NYC’s Savoy Park Apartments $210 Million Loan Modified
A real estate fund created by Citigroup Inc. (C) and L&M Development Partners modified the $210 million loan on New York’s Savoy Park apartments after they took over the property.
The senior mortgage on the rent-stabilized Harlem complex was split into two, including a $50 million portion on which payments may be deferred until the property is sold, according to a note by LNR Partners LLC, the loan’s servicer.
Citigroup and L&M announced last month that they agreed to buy the seven-building complex, which was valued at $153.3 million in 2011, according to data compiled by Bloomberg. They took ownership after junior lenders they were affiliated with gained control when the original borrowers, AREA Property Partners LP and Vantage Properties LLC, failed to make payments.

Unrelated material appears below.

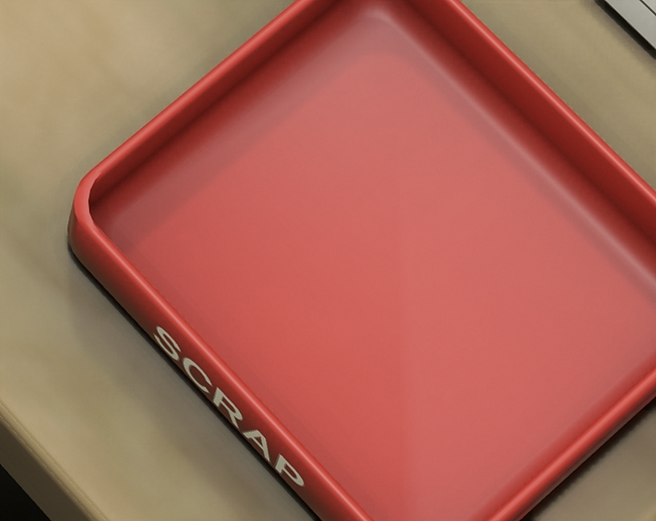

“Lenders maybe are less patient than they used to be, and if they conclude that the borrower is not necessary for the project to work, maybe they’re going to get aggressive in getting rid of the borrower,” said Joshua Stein, principal of New York-based commercial real estate firm Joshua Stein PLLC, who was not involved in the deal.
“The trend has been amend, extend, pretend, wait,” he said in a telephone interview. “And with values recovering, that has worked pretty well. But rent-stabilized properties in New York City have a pretty steady income stream, and if it couldn’t service the old debt, that probably isn’t going to change.”
Mounting Debt
Vantage and AREA bought Savoy Park for $175 million in 2006, near the peak of the commercial real estate market. In 2007, the complex was valued at $420 million on the expectation of higher rents, according to data compiled by Bloomberg. That same year, the owners borrowed against the property, adding $367.5 million of debt, including the $210 million senior mortgage that was packaged into bonds and sold to investors.
The partners were unable to raise apartment rents high enough to cover the debt service, prompting a transfer in 2010 of the senior loan to a so-called special servicer, Bloomberg data show. Special servicers negotiate with property owners on behalf of commercial-mortgage bondholders.
With 97 percent of Savoy Park’s units occupied, Vantage and AREA generated enough income to cover only half of the about $1.1 million in monthly interest payments on the mortgage, according to Bloomberg data from 2009.
Jonathan Gasthalter, a spokesman for Vantage, and Eric Waters, an AREA spokesman, declined to comment on the loan transfer. Maya Kriet, a spokeswoman for L&M, didn’t respond to an e-mail.
Loan Terms
Citigroup and L&M negotiated new terms for the senior mortgage, splitting it into two, including a $160 million portion on which the partners will make monthly interest payments at a reduced rate, LNR said in the note. The owners won’t be required to pay off the $50 million second loan until the property is sold or refinanced.
The servicer extended the loan maturity by almost four years, to December 2017, with the option of another extension to April 2018, according to the note.
As part of the deal, Citigroup and L&M paid $3.15 million in fees, LNR said. They also invested $17 million in new equity in the property, which will accrue interest at 13 percent annually.